Полина щёлкнула собачкой.
– Я не помешала?
– О, Несравненная, ты ведёшь себя в лучших традициях простого русского человека: сперва ломишься в дверь, на которой написано: «Не беспокоить!» – а после того, как дверь снесена под твоим неукротимым напором, ты елейно вопрошаешь: «Не помешала?!» Ну что ты! Be my guest! – насмешливо произнёс Примус, приподнявшись на локте и призывно откинувши одеяло.
– Всё твои шуточки! Вы что, ещё не закончили?
– Мы ещё и не начинали! – рявкнула Полина.
– Вот за что люблю тебя, Тонька, так это за врождённый такт на фоне полного отсутствия кривляний и излишних размышлений, присущих многим прекрасным юным девам. Такт у которых как раз отсутствует.
– Я не знаю, о чём ты говоришь, Лёш, но пятница же! Толик на вахте. Мне скучно! – проныла Тонька. – Я же знаю, что вы дома. Ну, я и…
– Ну, тогда тащи гитару. – Примус поднялся с дивана и надел джинсы.
– Я мигом! У меня есть бутылка отличного портвейна!
– Да-да! Шампанское с портвейном – что может быть лучше вечером пятницы для скучающих дев в компании верного пажа?! Накачу стакан портвейна и, наконец, спою вам песню не чью-нибудь, а свою. Написанную мною ещё на первом курсе под глубоким впечатлением от произошедшего со мной инцидента…

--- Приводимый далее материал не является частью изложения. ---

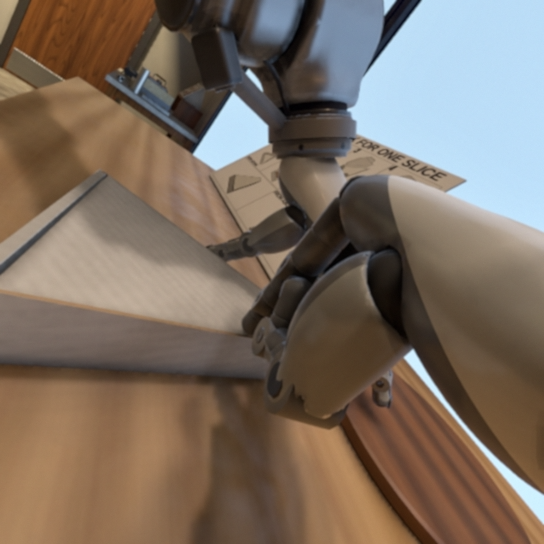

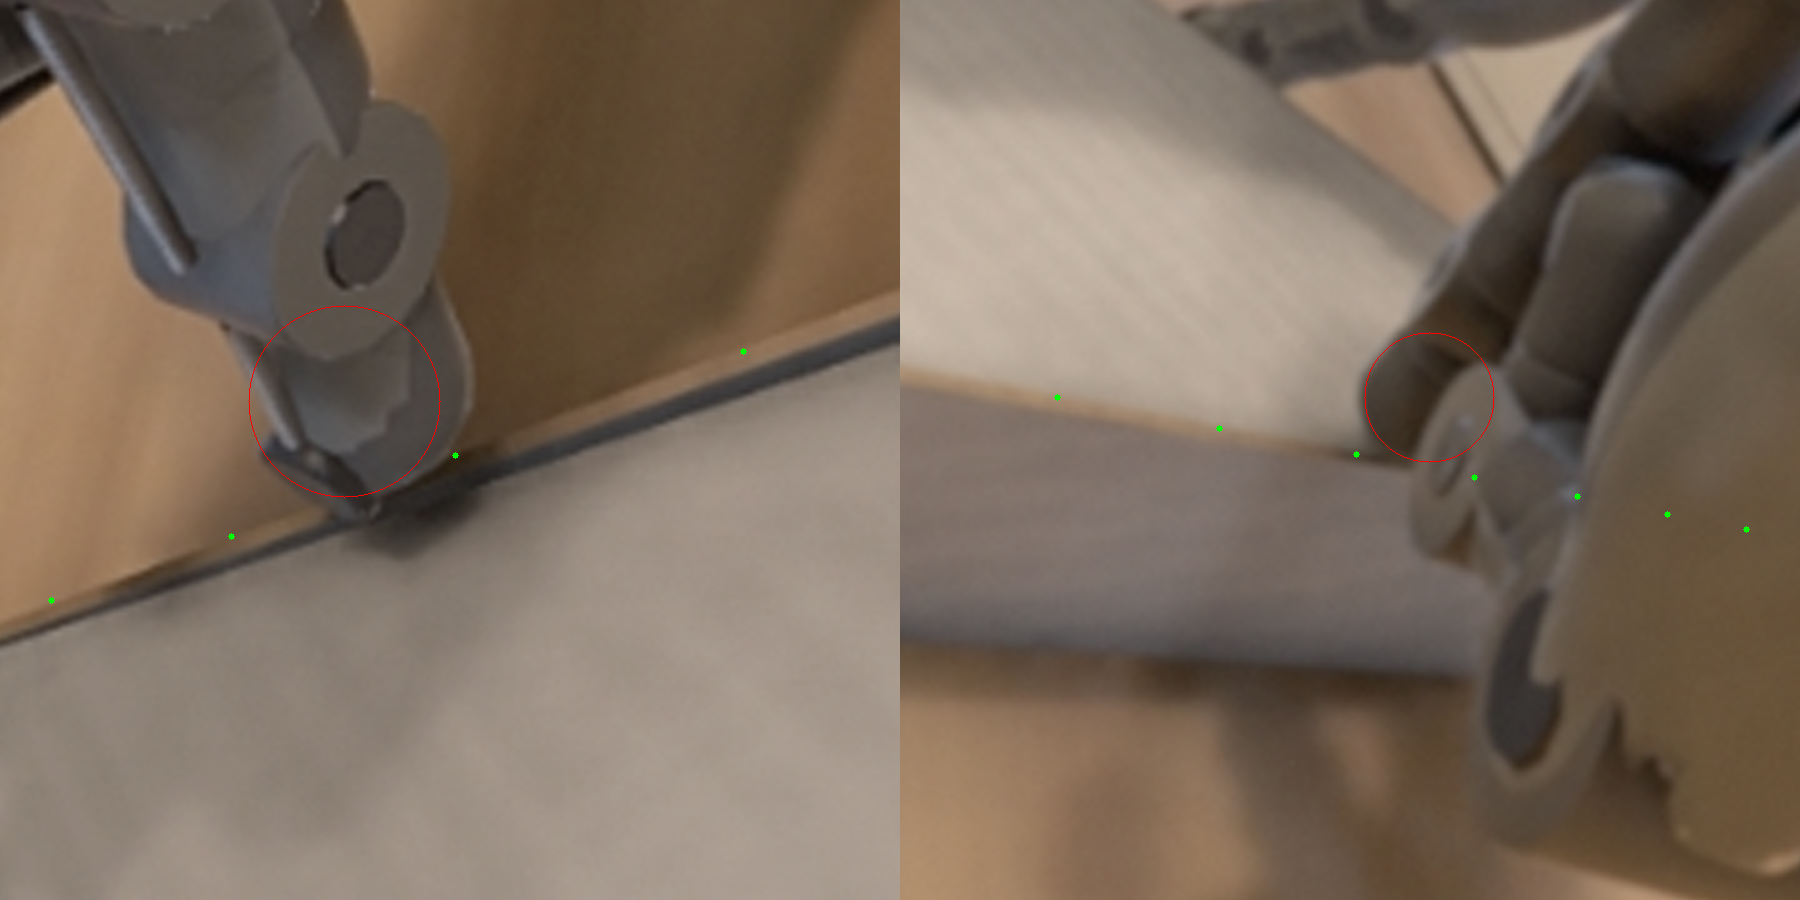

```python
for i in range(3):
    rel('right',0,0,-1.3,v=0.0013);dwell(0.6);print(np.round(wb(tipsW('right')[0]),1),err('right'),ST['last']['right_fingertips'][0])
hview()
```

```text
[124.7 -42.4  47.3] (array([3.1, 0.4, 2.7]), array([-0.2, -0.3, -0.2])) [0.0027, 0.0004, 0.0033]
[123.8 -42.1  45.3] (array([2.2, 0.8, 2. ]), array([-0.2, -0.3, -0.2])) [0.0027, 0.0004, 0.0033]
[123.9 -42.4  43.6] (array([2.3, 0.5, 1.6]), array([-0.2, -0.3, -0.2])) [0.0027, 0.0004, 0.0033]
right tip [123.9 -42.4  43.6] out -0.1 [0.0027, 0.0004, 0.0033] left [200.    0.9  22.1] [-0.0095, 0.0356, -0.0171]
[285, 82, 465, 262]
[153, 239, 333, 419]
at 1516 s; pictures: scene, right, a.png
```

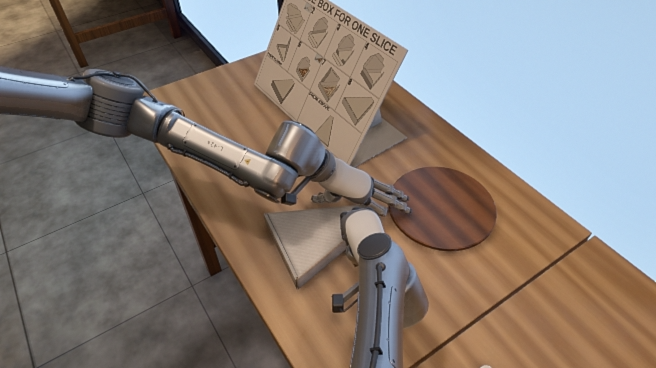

– Что-то не так, Лёш? – снова резко изменившись в настроении, тихо спросила Поля, когда Тонька вышла.
– Это я и пытаюсь понять, солнышко.
– Ты меня не хочешь?!
– Полина, ну не будь ты глупее деревянных счётов.
– Ты… импотент?
– О господи, нет, конечно! Я слишком молод и здоров для этого благородного недуга. Я просто чрезмерно хотел тебя… От этого, случается, не получается. Я всего лишь мужчина. Теперь я начинаю понимать моего незамысловатого друга Кроткого, который не мог наброситься и, так сказать, овладеть, пока не… И, знаешь, хоть я не истерик, не психопат, что не единожды тебе доказал, но подобного рода беседы вовсе не способствуют… Ах, с кем я разговариваю?! С неразумным зверёнышем… Говори что хочешь, дорогая моя. Я и только я во всём и всегда виноват.
В дверь – уже без стука – внеслась Тонька. За ней влетела Татуня, шумно шлёпнулась на пол и принялась громко барабанить хвостом по полу, оглядываясь в поисках Тигра. Подруга-соседка уселась на стул и водрузила на стол выдержанный портвейн, разлитый в весьма презентабельную ёмкость варианта «на экспорт».